Many recruiters relish the chance to schedule intake meetings with hiring managers. After all, it’s an excellent opportunity to sit down to discuss what an ideal candidate profile looks like, as well as each interviewer’s responsibilities before launching a search. But when a hiring deadline is looming, it can be difficult to find the time for this step of the developer hiring process, especially with the competition to hire programmers at a fever pitch.
Considering that Bersin by Deloitte recently found that the biggest indicator of a great recruiter is the ability to build relationships with technical hiring managers, it's easy to see how they can help you hit your tech hiring goals. Here are a few more reasons intake meetings at the beginning of a developer search help set the foundation for long-lasting partnerships with decision makers.
You need a basic understanding of the skills required for each of your developer roles and the impact it will have on the entire team. But your hiring managers have responsibilities outside of recruiting, so it can be difficult to find time with them to get answers to your questions. Even if you have a basic understanding of the role, intake meetings give the decision maker an opportunity to describe the ideal developer for the job.
Let’s say your company needs to a mobile app developer with both iPhone and Android experience. And let’s also assume that your app is currently an iPhone exclusive. Without intake meetings, you run the risk of sourcing candidates who have only built iPhone apps. That might seem like a minor detail to you, but to a colleague you’re trying to build trust with, it’s incredibly important to have all of this documented before you start sourcing developers.
While the intake meeting is an excellent opportunity to pick your engineering manager’s brain about a role, it shouldn’t enable them to bark orders at you. But in many cases, this is the impression many recruiters have about intake meetings. However, leading organized and efficient intake meetings should show your hiring managers that you’ve done your homework and can be trusted with the search for tech talent.
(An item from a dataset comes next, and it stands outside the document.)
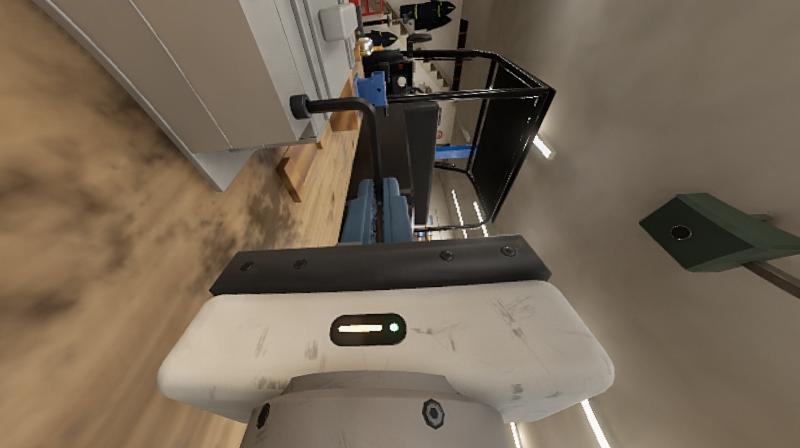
Take this session as an opportunity to set expectations for everyone participating in the interview process. For you, that might mean scheduling regularly scheduled resume reviews with the entire tech team. On the other hand, hiring managers should be able to commit to certain timeframes for technical interviews and follow up after interviewing developers in a timely fashion.
You should meet with hiring managers before launching any role, even if you’ve worked with them in the past. But over time, you’ll pick up on each person’s quirks. One manager might prefer weekly updates on your talent pipeline. Another might not want to hear from you until you’ve scheduled a candidate for an interview. Eventually, you’ll learn enough about each of your hiring managers that you won’t have to use your intake meeting to discuss communication preferences—and you’ll be able to focus more of your energy on talent sourcing.